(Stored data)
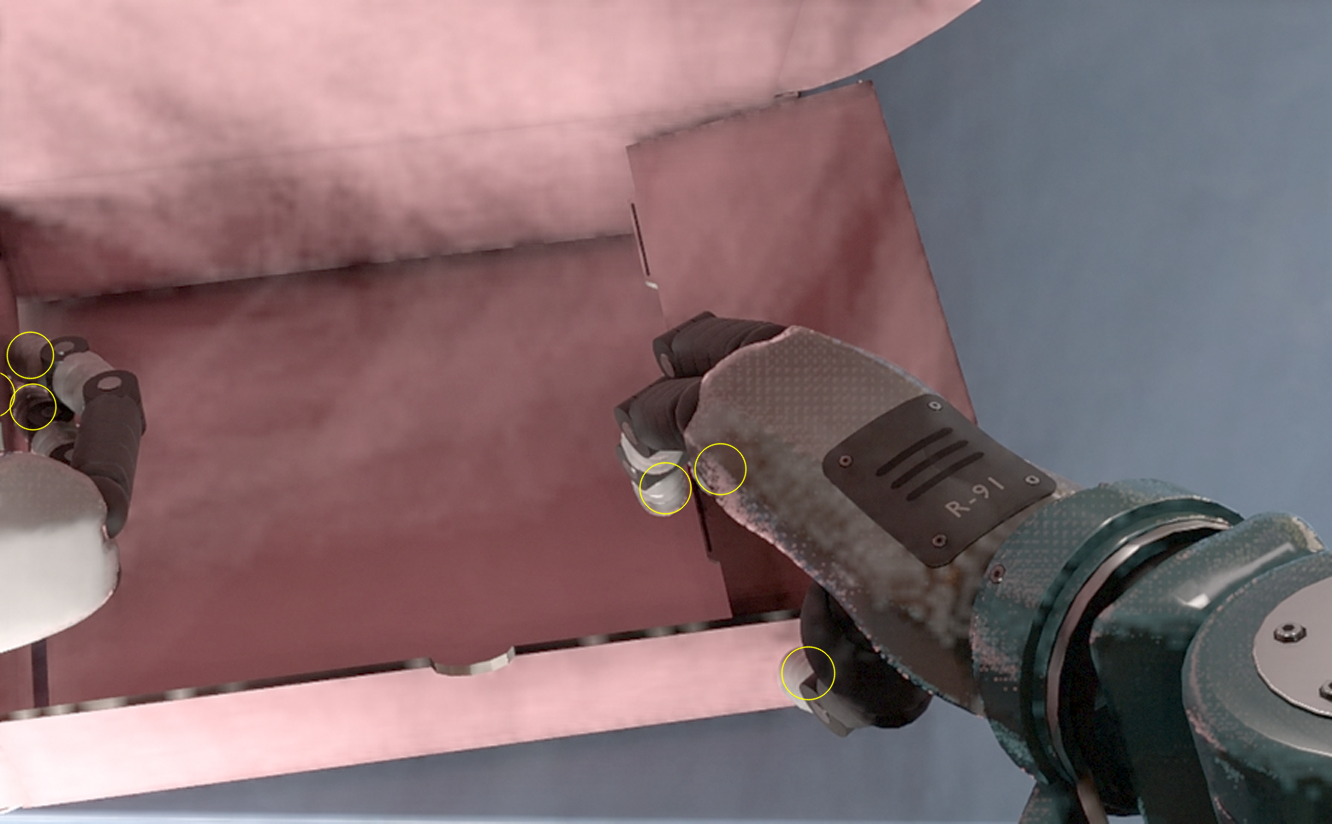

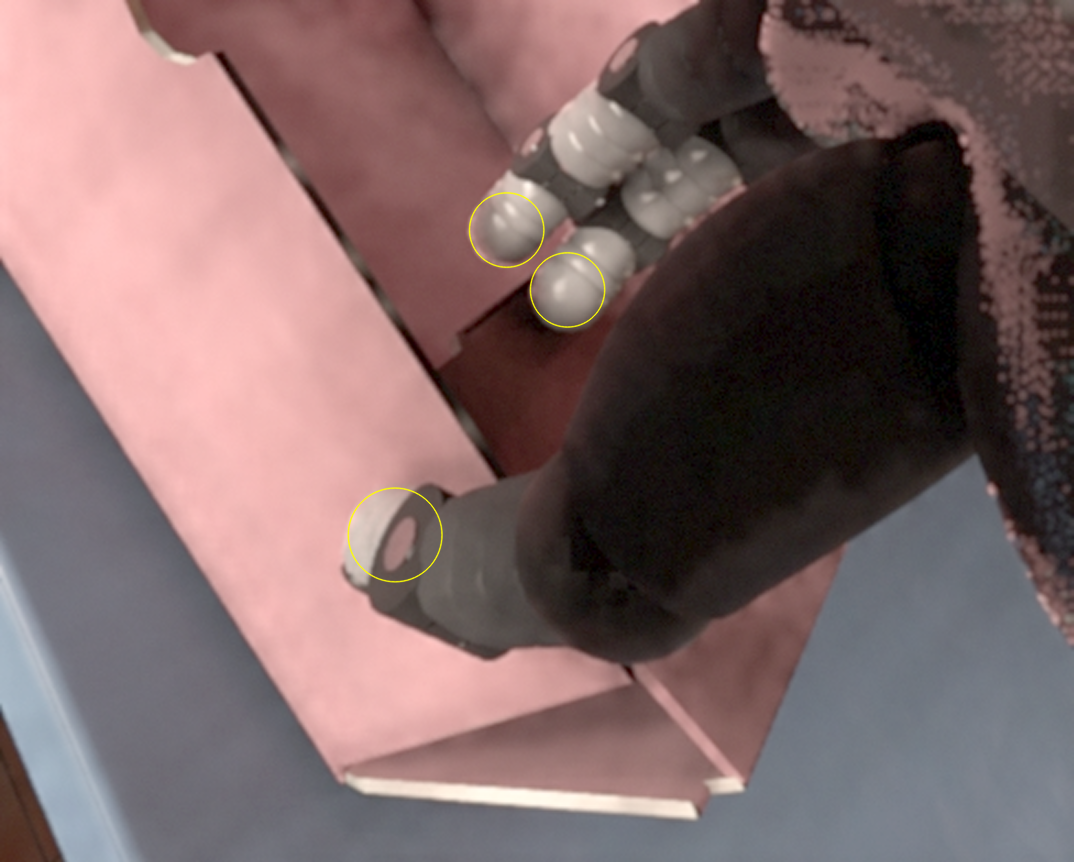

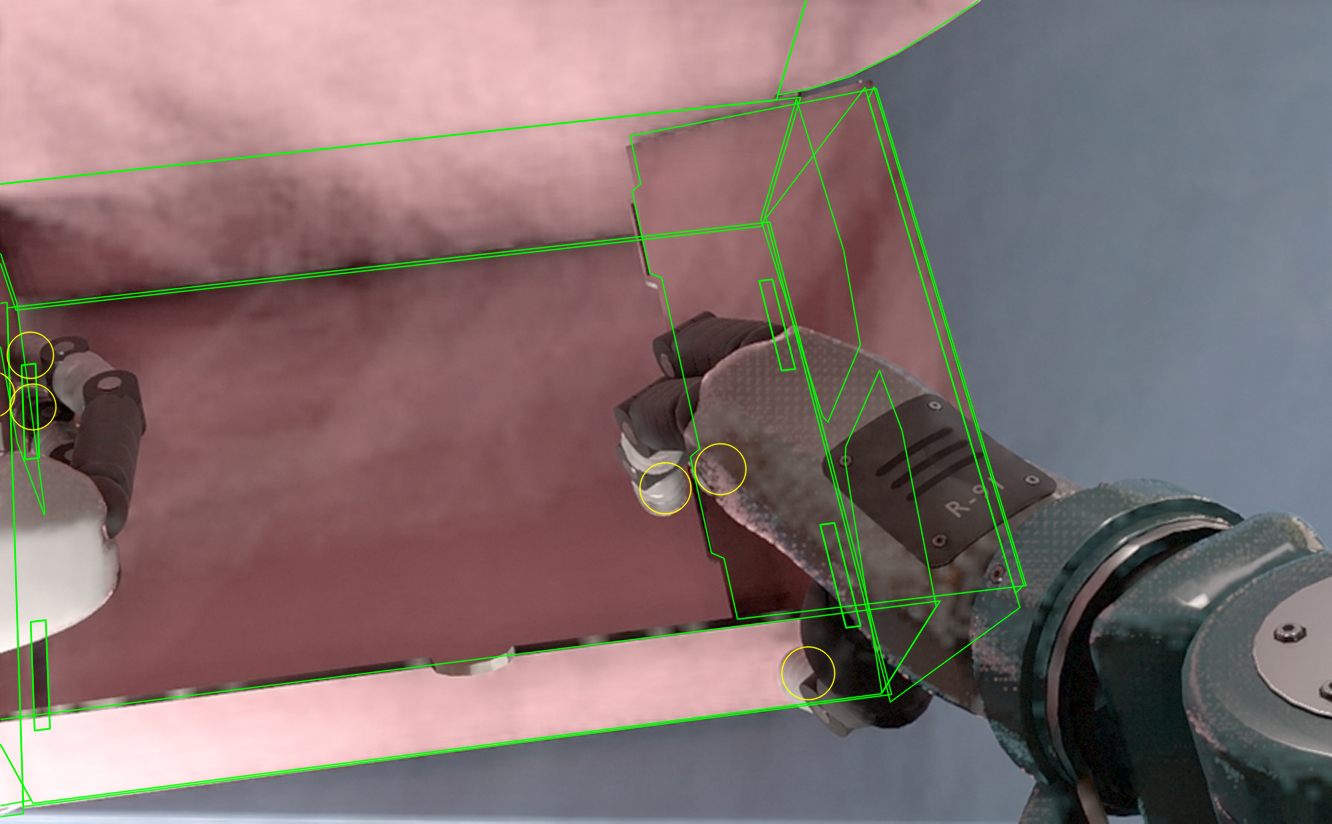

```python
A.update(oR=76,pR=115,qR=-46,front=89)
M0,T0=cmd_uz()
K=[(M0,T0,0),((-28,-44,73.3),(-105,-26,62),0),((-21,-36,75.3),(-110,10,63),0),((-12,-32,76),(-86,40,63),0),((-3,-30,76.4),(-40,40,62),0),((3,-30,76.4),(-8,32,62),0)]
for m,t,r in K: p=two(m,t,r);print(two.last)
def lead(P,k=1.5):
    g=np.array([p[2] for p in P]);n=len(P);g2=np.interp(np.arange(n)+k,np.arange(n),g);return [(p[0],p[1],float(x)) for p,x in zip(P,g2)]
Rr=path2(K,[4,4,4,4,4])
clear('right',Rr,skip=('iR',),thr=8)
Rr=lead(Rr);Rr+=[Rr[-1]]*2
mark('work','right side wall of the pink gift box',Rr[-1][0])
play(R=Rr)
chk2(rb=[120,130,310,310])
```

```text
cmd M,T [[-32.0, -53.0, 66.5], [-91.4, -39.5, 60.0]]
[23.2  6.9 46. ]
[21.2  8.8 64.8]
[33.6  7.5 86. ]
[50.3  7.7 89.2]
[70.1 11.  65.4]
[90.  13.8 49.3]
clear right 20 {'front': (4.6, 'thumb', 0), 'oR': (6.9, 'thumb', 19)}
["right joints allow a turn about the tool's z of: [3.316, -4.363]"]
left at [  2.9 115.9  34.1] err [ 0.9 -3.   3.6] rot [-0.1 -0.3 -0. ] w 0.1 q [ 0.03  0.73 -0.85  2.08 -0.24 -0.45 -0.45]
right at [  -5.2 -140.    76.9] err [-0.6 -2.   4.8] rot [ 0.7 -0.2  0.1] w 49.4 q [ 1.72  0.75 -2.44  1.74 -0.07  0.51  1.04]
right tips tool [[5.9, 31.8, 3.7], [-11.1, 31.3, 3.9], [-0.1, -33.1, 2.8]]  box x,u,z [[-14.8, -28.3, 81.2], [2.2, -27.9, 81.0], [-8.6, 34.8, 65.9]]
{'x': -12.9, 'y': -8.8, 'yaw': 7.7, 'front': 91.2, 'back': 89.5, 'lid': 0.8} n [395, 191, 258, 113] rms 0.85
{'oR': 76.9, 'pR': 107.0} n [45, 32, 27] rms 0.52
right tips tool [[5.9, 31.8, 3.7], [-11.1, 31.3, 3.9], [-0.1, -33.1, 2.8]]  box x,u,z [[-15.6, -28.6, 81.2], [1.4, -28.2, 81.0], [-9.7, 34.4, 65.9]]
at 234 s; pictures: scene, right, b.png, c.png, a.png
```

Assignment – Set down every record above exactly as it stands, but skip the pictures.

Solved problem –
```python
A.update(oR=76,pR=115,qR=-46,front=89)
M0,T0=cmd_uz()
K=[(M0,T0,0),((-28,-44,73.3),(-105,-26,62),0),((-21,-36,75.3),(-110,10,63),0),((-12,-32,76),(-86,40,63),0),((-3,-30,76.4),(-40,40,62),0),((3,-30,76.4),(-8,32,62),0)]
for m,t,r in K: p=two(m,t,r);print(two.last)
def lead(P,k=1.5):
    g=np.array([p[2] for p in P]);n=len(P);g2=np.interp(np.arange(n)+k,np.arange(n),g);return [(p[0],p[1],float(x)) for p,x in zip(P,g2)]
Rr=path2(K,[4,4,4,4,4])
clear('right',Rr,skip=('iR',),thr=8)
Rr=lead(Rr);Rr+=[Rr[-1]]*2
mark('work','right side wall of the pink gift box',Rr[-1][0])
play(R=Rr)
chk2(rb=[120,130,310,310])
```

```text
cmd M,T [[-32.0, -53.0, 66.5], [-91.4, -39.5, 60.0]]
[23.2  6.9 46. ]
[21.2  8.8 64.8]
[33.6  7.5 86. ]
[50.3  7.7 89.2]
[70.1 11.  65.4]
[90.  13.8 49.3]
clear right 20 {'front': (4.6, 'thumb', 0), 'oR': (6.9, 'thumb', 19)}
["right joints allow a turn about the tool's z of: [3.316, -4.363]"]
left at [  2.9 115.9  34.1] err [ 0.9 -3.   3.6] rot [-0.1 -0.3 -0. ] w 0.1 q [ 0.03  0.73 -0.85  2.08 -0.24 -0.45 -0.45]
right at [  -5.2 -140.    76.9] err [-0.6 -2.   4.8] rot [ 0.7 -0.2  0.1] w 49.4 q [ 1.72  0.75 -2.44  1.74 -0.07  0.51  1.04]
right tips tool [[5.9, 31.8, 3.7], [-11.1, 31.3, 3.9], [-0.1, -33.1, 2.8]]  box x,u,z [[-14.8, -28.3, 81.2], [2.2, -27.9, 81.0], [-8.6, 34.8, 65.9]]
{'x': -12.9, 'y': -8.8, 'yaw': 7.7, 'front': 91.2, 'back': 89.5, 'lid': 0.8} n [395, 191, 258, 113] rms 0.85
{'oR': 76.9, 'pR': 107.0} n [45, 32, 27] rms 0.52
right tips tool [[5.9, 31.8, 3.7], [-11.1, 31.3, 3.9], [-0.1, -33.1, 2.8]]  box x,u,z [[-15.6, -28.6, 81.2], [1.4, -28.2, 81.0], [-9.7, 34.4, 65.9]]
at 234 s; pictures: scene, right, b.png, c.png, a.png
```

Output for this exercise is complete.